Mon hip hop est déjà kamer, les réalités sont propres au bled. C’est un mélange de ce qui vient de chez nous et ce qui vient d’ailleurs.


T’as un message à l’encontre des animateurs radios et télé ?
Certains animateurs se sont transformés en artistes et ils occupent le devant de la scène. Je crois qu’on ne peut pas être à l’étage et se voir marcher sur le goudron. Qui dit hip hop, dit un mode de vie, une façon de voir les choses. Les animateurs doivent s’y mettre. Il faut qu’ils jouent 90% des sons kamers, qu’ils arrêtent de nous balancer des sons étrangers qu’on voit sur Trace TV, MTV et autres.

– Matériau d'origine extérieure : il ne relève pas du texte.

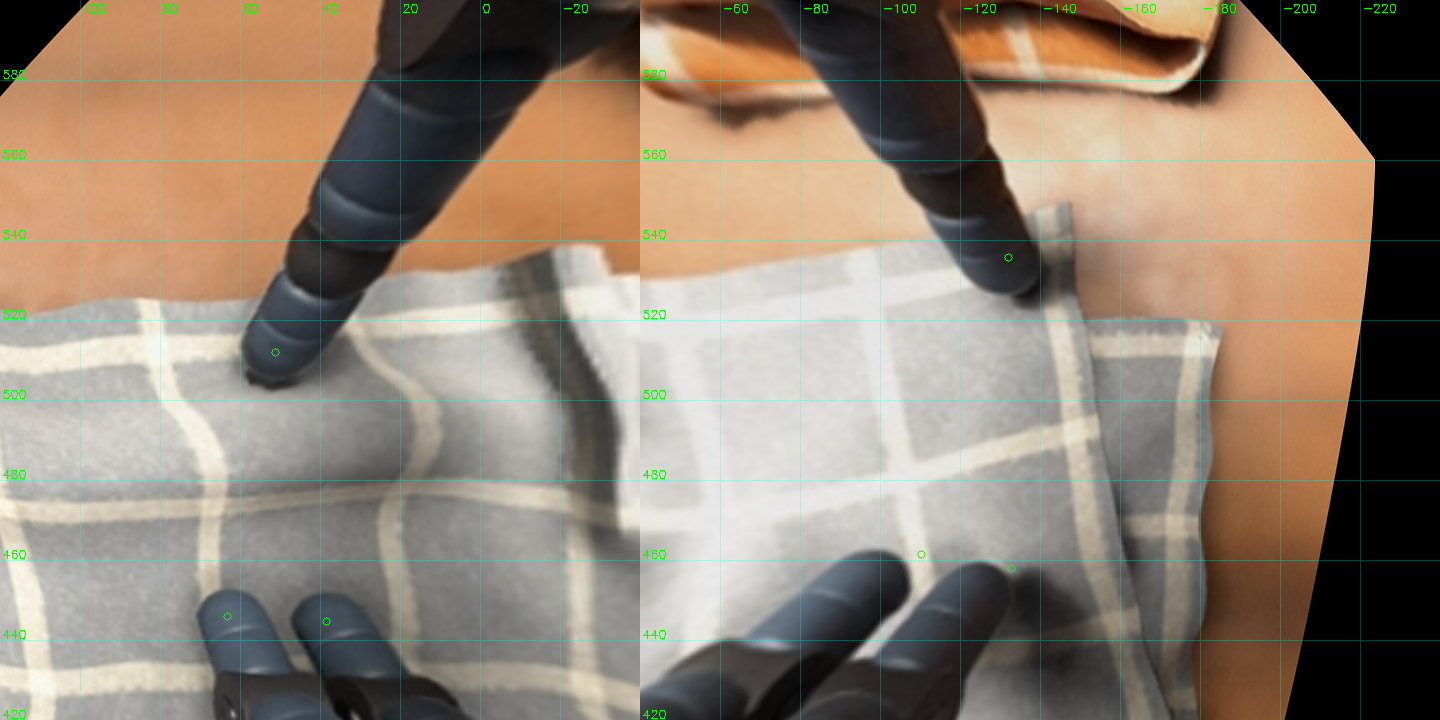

Et aux jeunes qui veulent faire du hip hop. Qu’est ce que tu leur dit ?
Il faut avoir une connaissance du hip hop, les notions de base. C’est un mouvement socioculturel. Plus tu t’impliques, plus ça vient tout naturellement. Il faut aussi avoir du talent et y croire.
Evitons l’esprit de compétition, si oui avec soi même.


Des projets ?
C’est pour plus tard. Je voudrai bien monté mon propre label, mon studio et je voudrai également fondée une famille.


Ton mot de fin ?
J’encourage l’initiative de kamerhiphop en espérant que ça dure. un big up à ceux qui soutiennent le mouvement. A tous ceux qui sont vrais.
Enfin, le street album bientôt dans les bacs. ça va faire mal !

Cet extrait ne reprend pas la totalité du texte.